9. The audio cable connector of claim 8, wherein the switch comprises a push button switch positioned within and protruding from the housing such that it is operable by a user.

10. The audio cable connector of claim 8, wherein the logic and control circuitry further comprises impedance matching circuitry for one or more loudspeakers of the communications headset.

11. The audio cable connector of claim 8, wherein each of the first impedance matching circuitry and the second impedance matching circuitry comprise: inductors, capacitors, or combinations thereof.

12. The audio cable connector of claim 8, wherein the logic and control circuitry comprises a plurality of analog switching components each actuated by the switch.

13. The audio cable connector of claim 8, wherein the logic and control circuitry further comprises power supply circuitry.

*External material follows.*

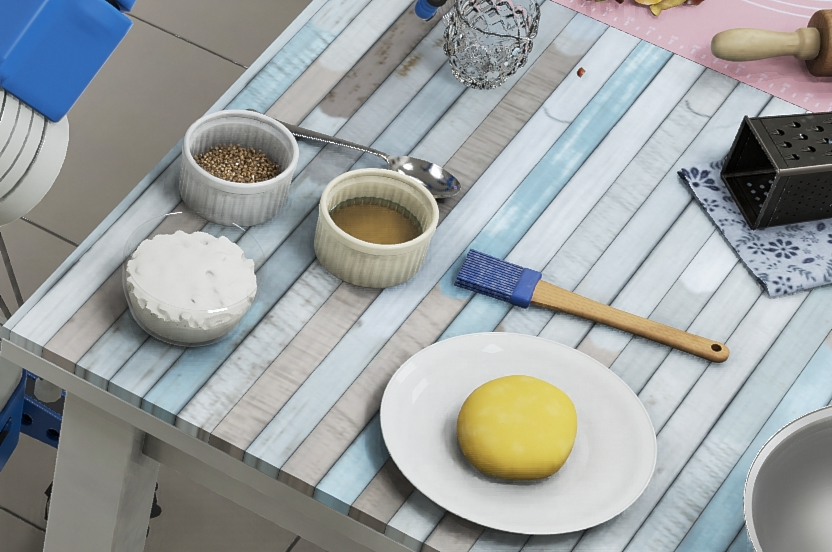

14. The audio cable connector of claim 8, wherein the plug comprises a plurality of conductors separated by a plurality of insulators.

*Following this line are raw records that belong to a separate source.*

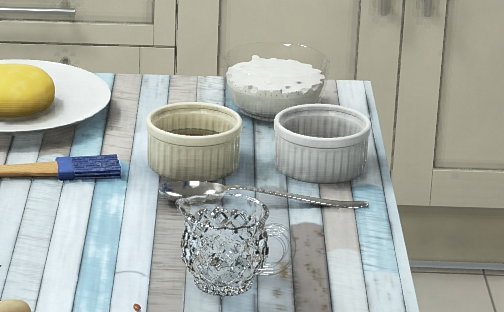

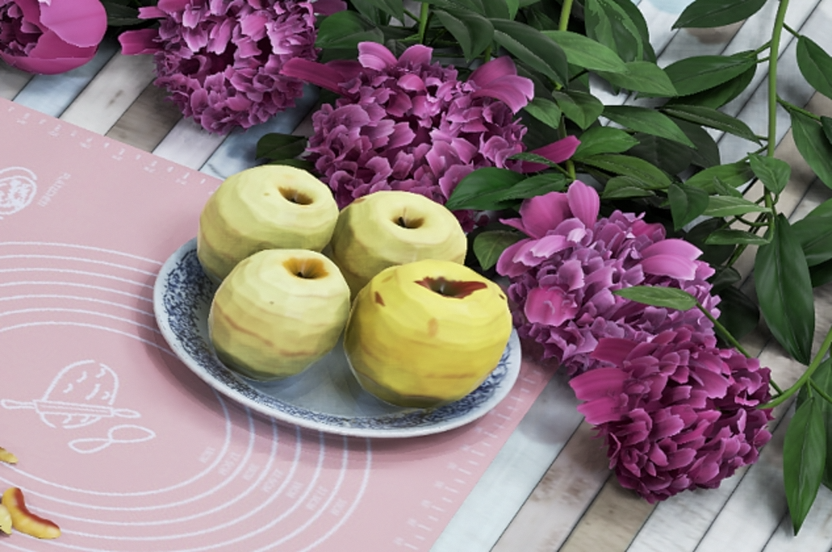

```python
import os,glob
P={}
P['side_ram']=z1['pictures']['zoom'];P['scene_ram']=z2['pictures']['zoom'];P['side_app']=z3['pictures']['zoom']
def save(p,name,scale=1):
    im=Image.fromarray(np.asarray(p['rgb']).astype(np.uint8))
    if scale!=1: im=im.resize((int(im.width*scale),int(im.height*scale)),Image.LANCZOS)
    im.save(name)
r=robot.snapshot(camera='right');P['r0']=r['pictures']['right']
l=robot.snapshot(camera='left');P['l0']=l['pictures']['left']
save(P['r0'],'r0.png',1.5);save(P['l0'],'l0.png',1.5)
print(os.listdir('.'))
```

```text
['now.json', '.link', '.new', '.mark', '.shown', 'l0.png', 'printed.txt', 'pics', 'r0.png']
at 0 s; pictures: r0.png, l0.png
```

15. An audio cable connector with selectable impedance, comprising:

a cable comprising a plurality of wires configured to connect to a communications headset;

a plug configured to connect to a communications device, the plug comprising a plurality of conductors each in communication with a corresponding one of the plurality of wires;

a housing configured to contain logic and control circuitry;

logic and control circuitry positioned within the housing and operable to receive input from a user and to connect impedance matching circuitry between an input from at least one of the plurality of wires of the cable and one of the plurality of conductors of the plug;

first impedance matching circuitry comprising a low impedance interface; second impedance matching circuitry comprising a high impedance interface; and

a switch operable to cause the logic and control circuitry to select one of the first impedance matching circuitry or the second impedance matching circuitry for connection to the input from at least one the plurality of wires upon actuation of the switch by a user.

16. The audio cable connector of claim 15, wherein the switch comprises a push button switch positioned within and protruding from the housing such that it is operable by a user.

17. The audio cable connector of claim 15, wherein the logic and control circuitry further comprises impedance matching circuitry for a loudspeaker of the communications headset.

18. The audio cable connector of claim 15, wherein each of the first impedance matching circuitry and the second impedance matching circuitry comprise: inductors, capacitors, or combinations thereof.

19. The audio cable connector of claim 15 wherein the logic and control circuitry comprises an analog switching component actuated by the switch.

20. The audio cable connector of claim 15 wherein the logic and control circuitry further comprises power supply circuitry.